Renowned classicist and contemporary poet Anne Carson read her work at Emory last Wednesday as the 2010 Nix Mann lecturer.
The Nix Mann lecture series features a distinguished lecturer on campus each year.
Carson, who performed her poems “Cassandra Float Can” and “Bracko” in the Michael C. Carlos Museum, has received numerous awards for her work. These awards include the MacArthur Genius Award, Lannan Literary Award and the Pushcart Prize.
She serves as the distinguished poet in residence at New York University.
Carson began the lecture by reciting her poem “Cassandra,” during which 10 Emory student collaborators carried photos and a slideshow depicting different images on a screen.
“Cassandra” is based off of Carson’s translation of Aeschylus’ “Agamemnon.”
Cassandra, a princess of Troy, was blessed with prophetic vision, but was cursed so that no one would believe any of her prophecies.
She contrasted Cassandra, a witness to the gory Trojan War, with other observers of tumultuous times, including the architect Gordon Matta-Clark, who found beauty in splicing large objects such as buildings.
“Where is the edge of new?” Carson read. “What is the future doing under the past or Greek metrics in Trojan silence?”
Images of an individual ensconced in a net, the gritty exterior of a house and the rounded narrow view of a staircase flickered on the screen as Carson read.

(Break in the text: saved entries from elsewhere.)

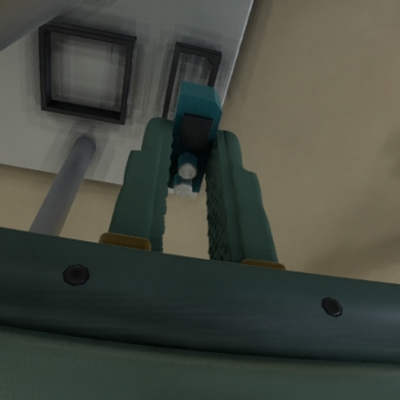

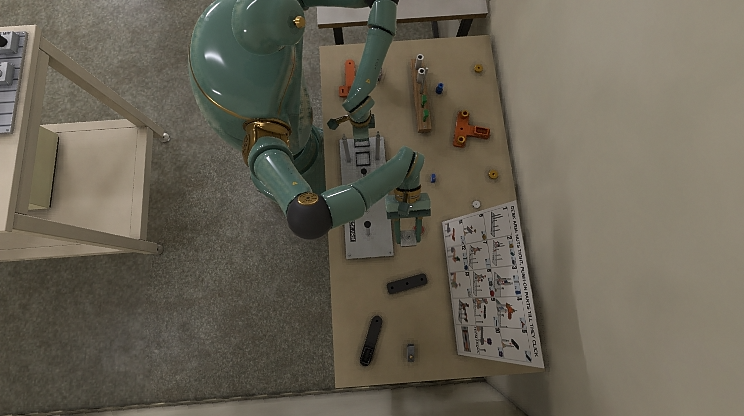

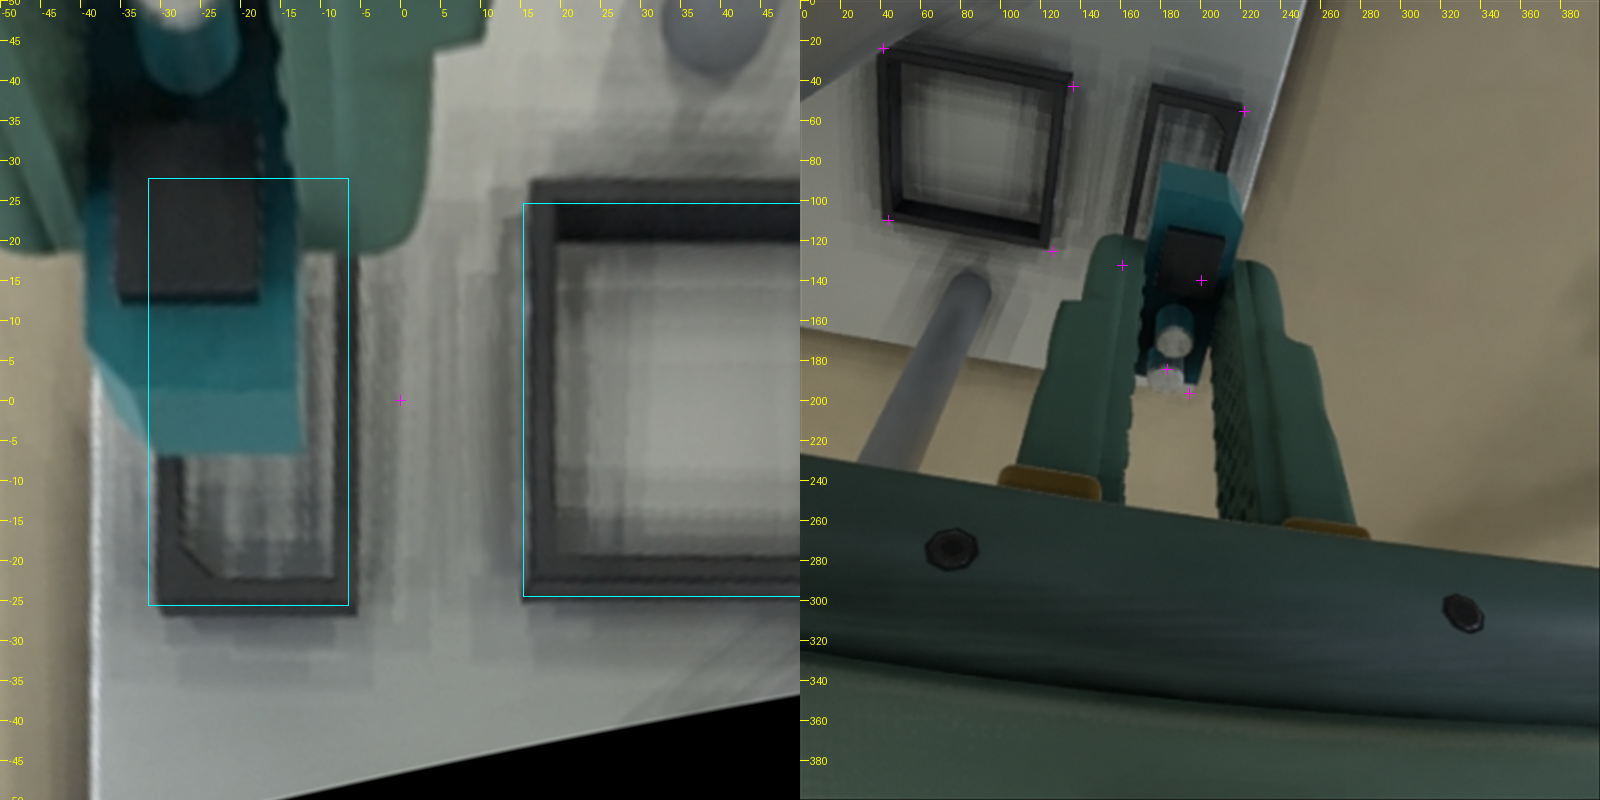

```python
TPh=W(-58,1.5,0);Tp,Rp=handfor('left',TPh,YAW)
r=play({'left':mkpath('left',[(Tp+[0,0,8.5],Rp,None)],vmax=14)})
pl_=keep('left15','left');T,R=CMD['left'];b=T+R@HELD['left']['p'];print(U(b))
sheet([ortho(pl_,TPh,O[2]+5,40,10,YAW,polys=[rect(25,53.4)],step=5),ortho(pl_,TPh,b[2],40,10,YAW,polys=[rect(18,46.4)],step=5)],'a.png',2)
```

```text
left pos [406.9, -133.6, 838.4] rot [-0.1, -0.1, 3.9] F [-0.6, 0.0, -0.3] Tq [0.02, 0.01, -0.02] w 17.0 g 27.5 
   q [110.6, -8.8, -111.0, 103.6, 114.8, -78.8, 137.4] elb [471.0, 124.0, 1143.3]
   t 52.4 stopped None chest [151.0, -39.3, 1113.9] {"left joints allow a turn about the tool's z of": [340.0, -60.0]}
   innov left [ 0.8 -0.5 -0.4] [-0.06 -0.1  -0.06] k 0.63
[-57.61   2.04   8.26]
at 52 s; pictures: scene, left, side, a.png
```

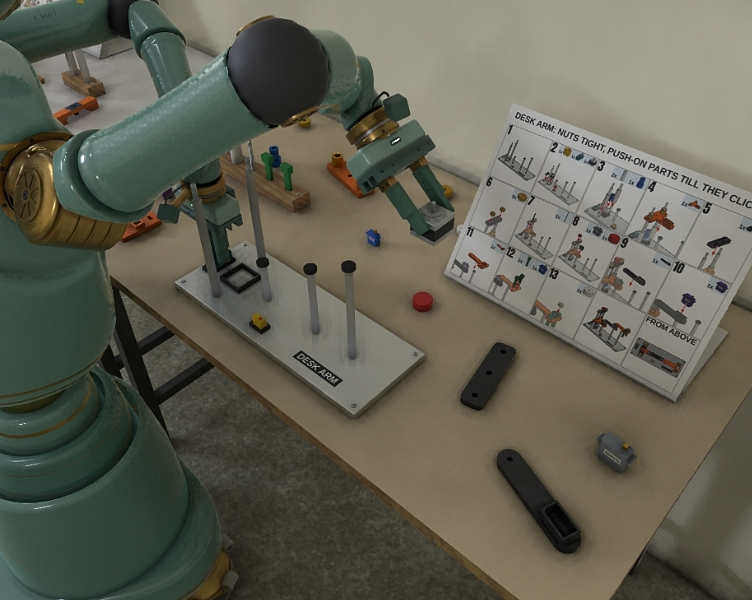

Carson performed “Bracko” with Emory philosophy professor Richard Patterson and Carson’s collaborator and New York artist Robert Currie.
“Bracko” utilized selections from Carson’s translations of the incomplete works of Sappho, the musician and poet who was born in 653 B.C. who lived on the island of Lesbos.
The incomplete text was marked by brackets, which was both in the written text and verbalized during the performance.
In lieu of dancers who were originally part of the piece, brackets of varying sizes and animation moved across the screen.
“Helen left her fine husband behind. … I would rather see her lovely step,” Carson recited in a monotonous tone.
As she chanted, others speakers’ voices would overlap with the repetition of “bracket bracket,” or complete her phrases with lines such as, “sing to us, the one with violets in her lap.”
Carson received a loud ovation from the crowded room at the conclusion of her presentation.
Carson’s visit to Emory was co-sponsored by the Luminaries in Art and Humanities series of the Office of the Provost, the Bill and Carol Fox Center for Humanistic Inquiry as well as the Poetry Council.
At the end of Carson’s lecture, she answered several questions from audience members who were curious about the tone of voice she used while she was reading her poems.
“I consciously try to scrape [when I read],” she explained.
Carson added that her monotonous voice was intended to remove vestiges of academia because she said she believed academia would clutter the meaning of the words.
“I just have the words be the words,” Carson said.
Carson served as a member of the Emory classics department in the 1980s.
Officials at the Carlos Museum, which hosted the event, wanted to invite Carson to lecture this year due to her strong ties with the classical world not only as a scholar but also as an imaginative poet, Director of Education Programs at the Carlos Museum Elizabeth Hornor said.
“One of the things that is important to the Carlos Museum is to try to demonstrate that the ancient world is a great source of inspiration for contemporary writers and artists,” Hornor said.
Anne Carson was a great choice for this year’s Nix Mann lecturer, Emory classicist and history professor Cynthia Patterson wrote in an e-mail to the Wheel.
“She is elegant and very funny,” Paterson wrote. “She is both a creative poet and an expert translator of Greek.”